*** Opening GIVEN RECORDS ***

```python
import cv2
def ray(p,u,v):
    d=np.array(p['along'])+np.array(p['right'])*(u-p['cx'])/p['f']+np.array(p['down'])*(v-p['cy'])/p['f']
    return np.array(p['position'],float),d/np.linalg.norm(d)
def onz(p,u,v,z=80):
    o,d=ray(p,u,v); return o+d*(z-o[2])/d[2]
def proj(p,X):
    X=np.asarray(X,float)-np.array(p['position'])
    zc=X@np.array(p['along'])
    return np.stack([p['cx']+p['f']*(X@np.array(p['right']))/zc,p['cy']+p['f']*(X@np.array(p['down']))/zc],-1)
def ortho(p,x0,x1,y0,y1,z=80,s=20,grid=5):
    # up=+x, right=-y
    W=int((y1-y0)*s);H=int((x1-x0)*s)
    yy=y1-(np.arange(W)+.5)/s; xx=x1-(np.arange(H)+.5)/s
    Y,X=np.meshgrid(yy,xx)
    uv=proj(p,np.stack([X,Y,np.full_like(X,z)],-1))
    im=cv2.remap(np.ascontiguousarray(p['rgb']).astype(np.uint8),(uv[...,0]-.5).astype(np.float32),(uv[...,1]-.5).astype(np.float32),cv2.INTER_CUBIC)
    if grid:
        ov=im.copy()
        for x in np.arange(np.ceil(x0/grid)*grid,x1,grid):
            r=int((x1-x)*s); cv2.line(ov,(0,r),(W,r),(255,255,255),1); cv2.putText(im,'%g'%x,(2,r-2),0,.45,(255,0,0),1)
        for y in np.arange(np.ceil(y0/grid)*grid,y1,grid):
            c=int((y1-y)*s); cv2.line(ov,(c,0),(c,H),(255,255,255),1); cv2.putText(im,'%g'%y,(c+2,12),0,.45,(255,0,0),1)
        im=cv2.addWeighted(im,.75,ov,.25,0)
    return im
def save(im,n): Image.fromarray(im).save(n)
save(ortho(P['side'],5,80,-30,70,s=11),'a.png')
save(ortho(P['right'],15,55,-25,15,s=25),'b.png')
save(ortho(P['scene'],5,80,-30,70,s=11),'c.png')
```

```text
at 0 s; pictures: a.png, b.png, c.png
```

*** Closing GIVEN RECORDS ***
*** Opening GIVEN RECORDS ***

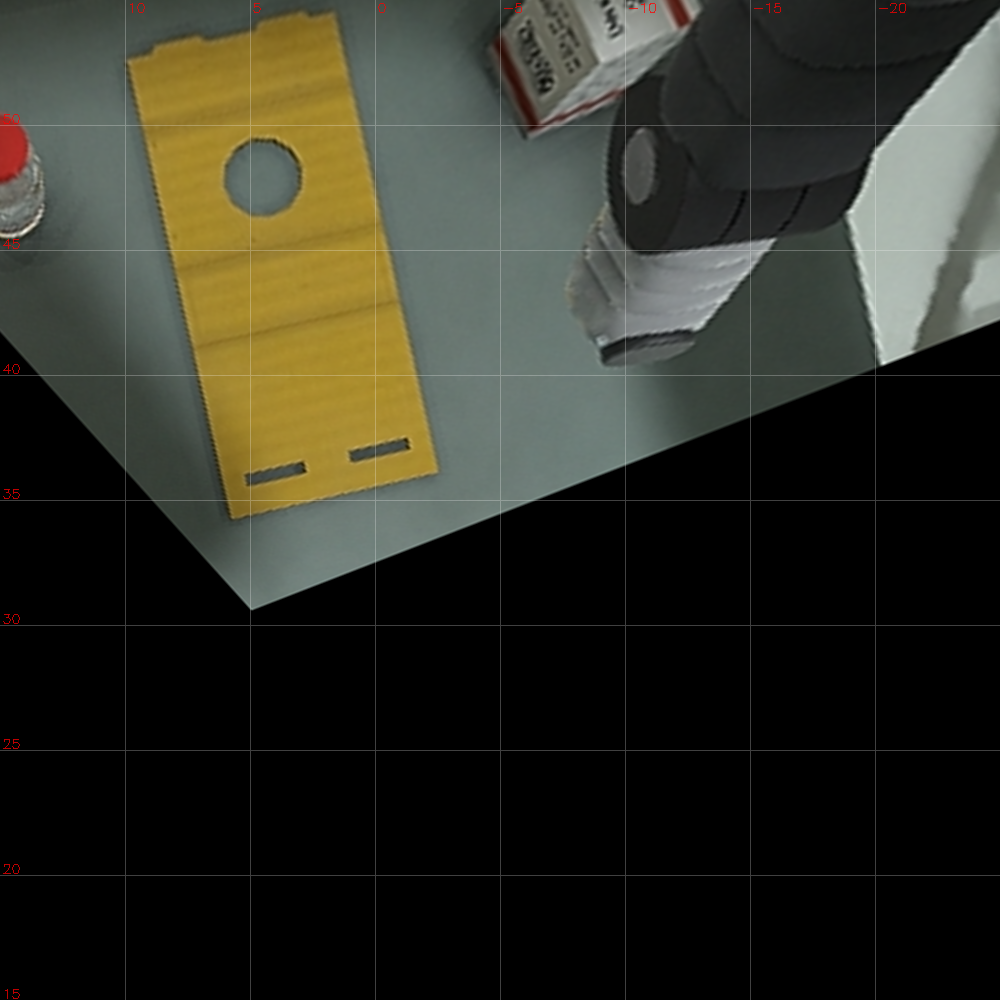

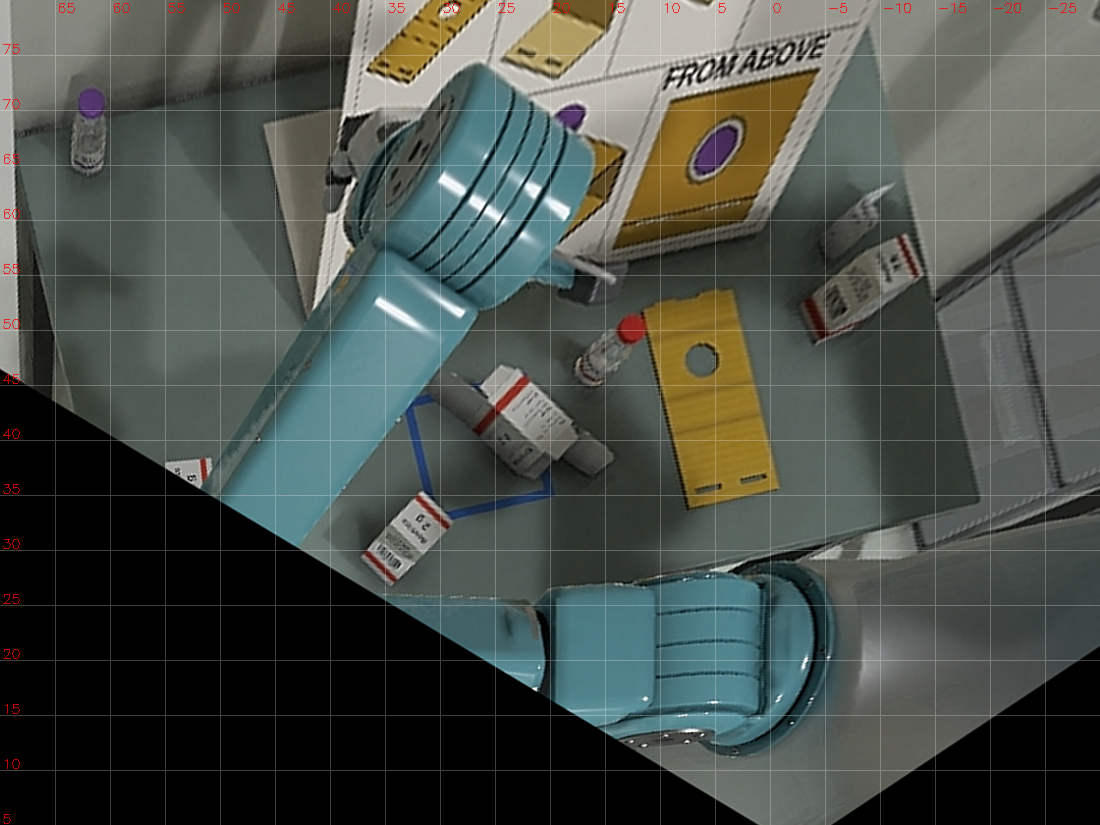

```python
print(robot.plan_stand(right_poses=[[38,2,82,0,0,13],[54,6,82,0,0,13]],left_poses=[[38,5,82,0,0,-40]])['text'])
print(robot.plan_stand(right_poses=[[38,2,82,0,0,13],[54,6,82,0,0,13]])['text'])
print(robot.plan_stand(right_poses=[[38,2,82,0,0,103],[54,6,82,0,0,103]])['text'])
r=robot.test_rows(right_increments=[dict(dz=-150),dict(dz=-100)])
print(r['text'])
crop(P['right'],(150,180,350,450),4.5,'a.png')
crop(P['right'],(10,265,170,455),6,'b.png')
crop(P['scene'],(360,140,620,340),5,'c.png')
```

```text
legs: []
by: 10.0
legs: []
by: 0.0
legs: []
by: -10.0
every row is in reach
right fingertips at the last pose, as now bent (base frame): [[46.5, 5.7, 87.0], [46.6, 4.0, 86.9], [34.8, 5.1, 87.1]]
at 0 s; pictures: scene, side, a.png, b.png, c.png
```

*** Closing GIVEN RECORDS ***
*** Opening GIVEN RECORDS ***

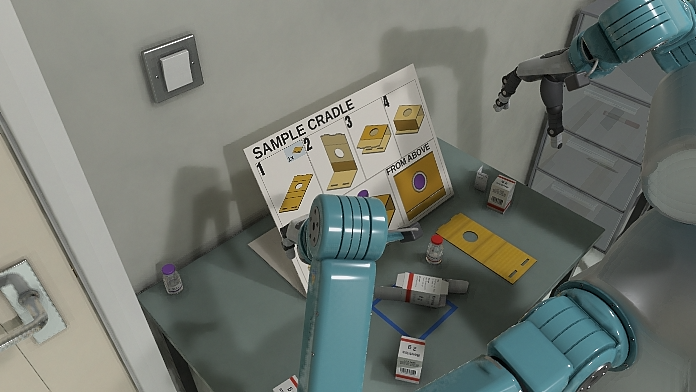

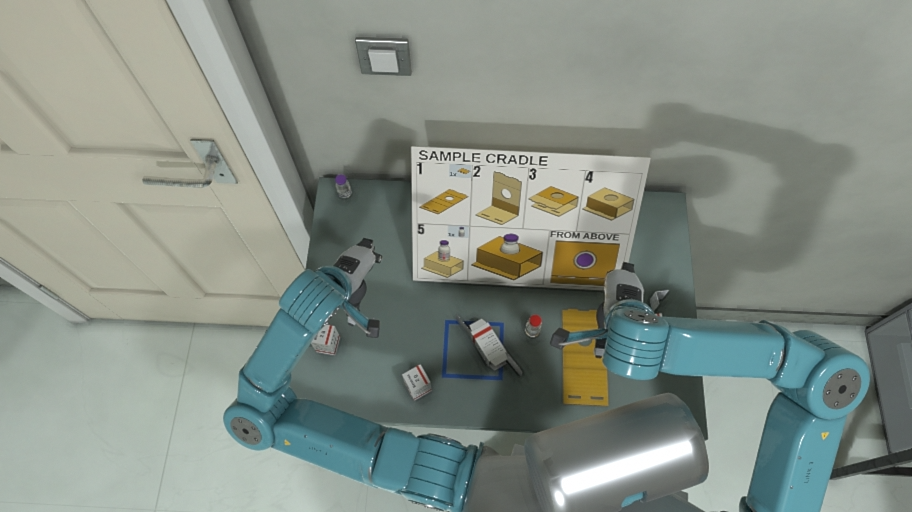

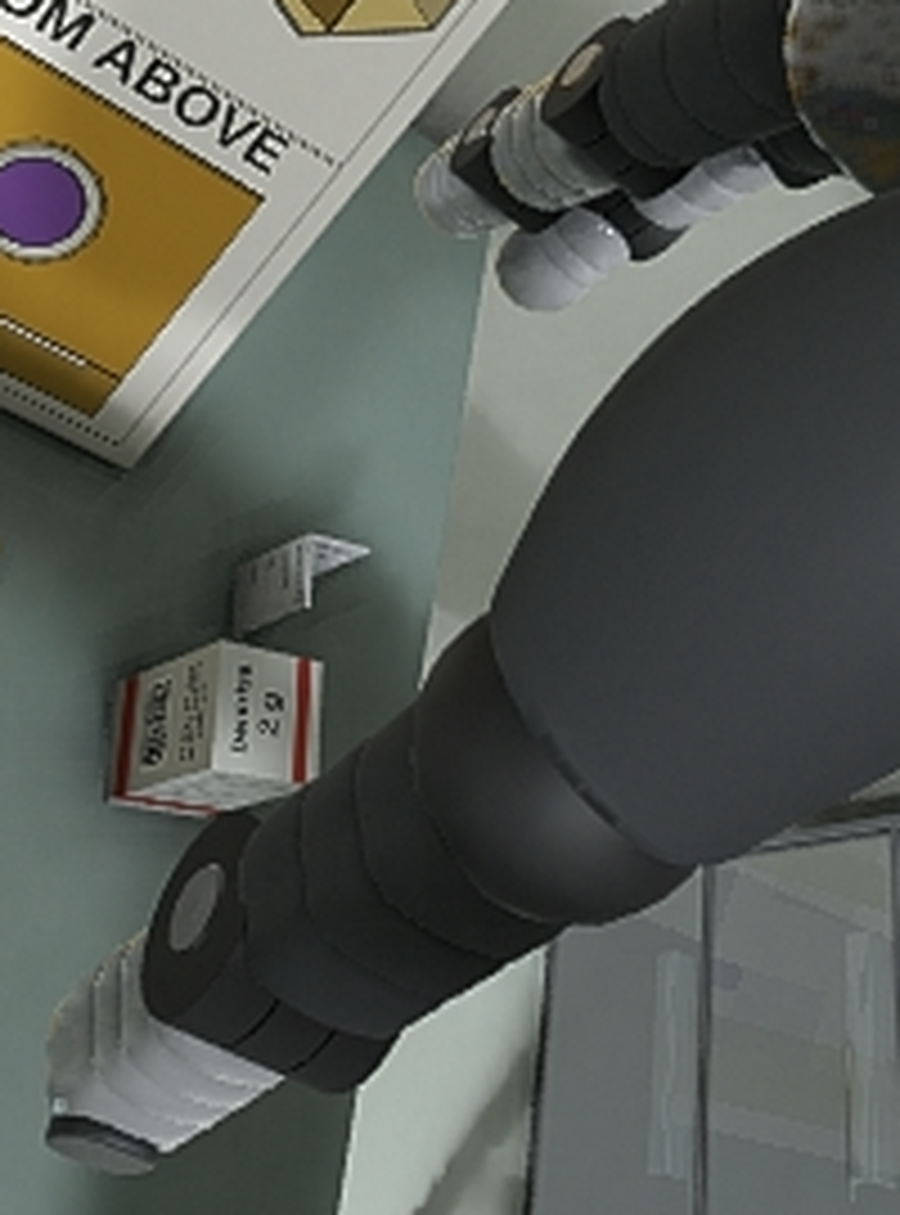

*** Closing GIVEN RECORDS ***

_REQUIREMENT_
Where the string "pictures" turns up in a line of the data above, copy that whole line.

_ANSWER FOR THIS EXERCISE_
at 0 s; pictures: a.png, b.png, c.png
at 0 s; pictures: scene, side, a.png, b.png, c.png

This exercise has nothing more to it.